Sitta suspected that the three countries involved in the single visa wanted to isolate Tanzania. “The areas of cooperation the three countries are working on are no different from the ones we collectively discussed during the chairmanship of Mwai Kibaki [former Kenyan president],” he stated. “If they have all of a sudden chosen to isolate us, all we can do is leave them alone and wish them well.”

In a statement published in September, the Burundian government said that the move by the three signatory countries to go ahead with signing the agreement raised doubts amongst the other member states.

The government of Burundi added that while it recognised that the EAC Treaty allows for countries to fast track community projects if necessary, it also states that decisions should be taken with the consensus of all member states, which was not the case with the visa agreement.

However, at the time of the agreement on Aug. 2, the Rwandan Minister for the EAC Jacqueline Muhongayire said: “We want to make it clear that the two other countries [Burundi and Tanzania] have not been left out. They can opt into this agreement once it is a priority for them.”
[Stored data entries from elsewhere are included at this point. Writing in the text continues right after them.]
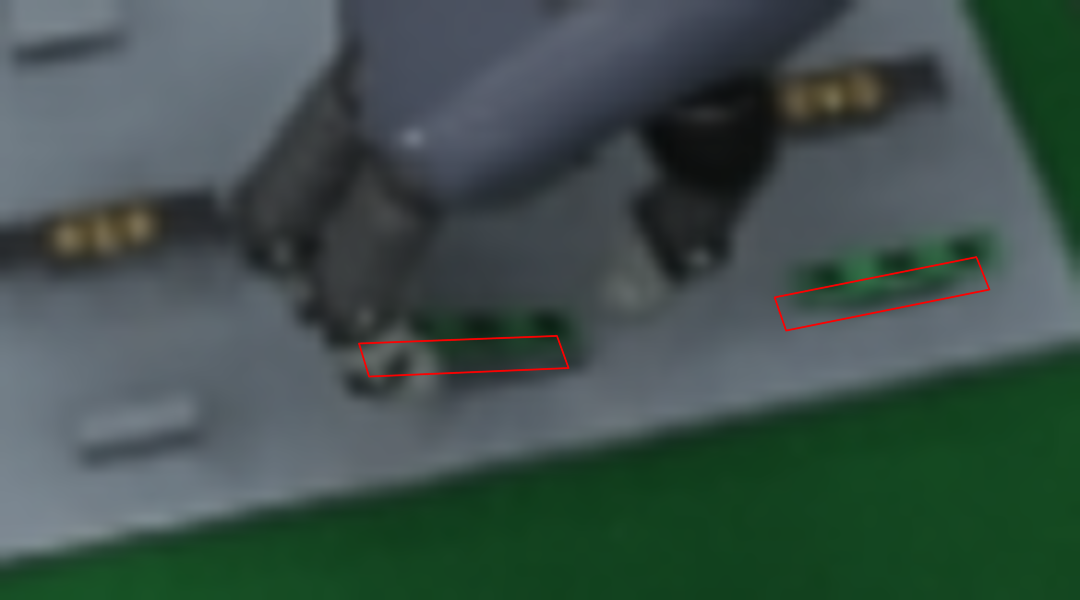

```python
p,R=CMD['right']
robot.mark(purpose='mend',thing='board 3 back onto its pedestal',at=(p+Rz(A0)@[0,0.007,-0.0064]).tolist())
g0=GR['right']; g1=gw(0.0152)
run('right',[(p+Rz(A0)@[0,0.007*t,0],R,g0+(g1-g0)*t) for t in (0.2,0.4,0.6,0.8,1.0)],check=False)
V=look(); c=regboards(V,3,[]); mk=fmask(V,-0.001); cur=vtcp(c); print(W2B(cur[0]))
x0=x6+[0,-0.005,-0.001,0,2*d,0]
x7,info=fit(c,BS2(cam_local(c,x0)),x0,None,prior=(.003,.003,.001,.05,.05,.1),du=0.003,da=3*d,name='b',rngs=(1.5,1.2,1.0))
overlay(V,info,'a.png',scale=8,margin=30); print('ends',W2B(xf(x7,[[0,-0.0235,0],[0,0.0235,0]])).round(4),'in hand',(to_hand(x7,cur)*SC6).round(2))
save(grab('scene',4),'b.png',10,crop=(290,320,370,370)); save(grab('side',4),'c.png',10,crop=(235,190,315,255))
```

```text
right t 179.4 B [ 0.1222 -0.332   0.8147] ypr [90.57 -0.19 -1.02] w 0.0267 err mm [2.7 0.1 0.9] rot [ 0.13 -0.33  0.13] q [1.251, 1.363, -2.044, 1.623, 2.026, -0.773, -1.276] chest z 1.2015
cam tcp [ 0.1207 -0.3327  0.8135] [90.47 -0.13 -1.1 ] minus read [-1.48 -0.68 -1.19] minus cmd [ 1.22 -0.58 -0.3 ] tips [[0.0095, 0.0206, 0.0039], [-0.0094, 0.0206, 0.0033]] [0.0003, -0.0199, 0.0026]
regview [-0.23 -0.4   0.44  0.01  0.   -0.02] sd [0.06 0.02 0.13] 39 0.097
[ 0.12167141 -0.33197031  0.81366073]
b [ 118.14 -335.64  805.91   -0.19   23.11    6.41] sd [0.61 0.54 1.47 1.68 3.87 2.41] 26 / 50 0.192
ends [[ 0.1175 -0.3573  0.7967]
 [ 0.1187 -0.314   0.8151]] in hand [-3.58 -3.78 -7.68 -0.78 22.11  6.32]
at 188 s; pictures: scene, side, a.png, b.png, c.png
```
Okota said that although the introduction of the single visa has been delayed since 2006 because of issues of security and inadequate infrastructure in some EAC countries, the current main causes of disagreement are the fee charges and revenue sharing arrangements.

“There are still small problems with the pricing and revenue allocation from the single visa system,” Denise Nijimbere, acting director of the Burundi Tourism National Office, admitted to IPS.

However, Kenyan President Uhuru Kenyatta believes that the single visa is the only way that the EAC can attract a larger number of tourists.

“The aim is to market the gorillas of Rwanda, Uganda and Burundi and the wildlife of Kenya and Tanzania as a package,” Kenyatta told a regional tourism forum in Kenya last month, adding that he hoped the visa would be implemented by all countries before the end of 2014.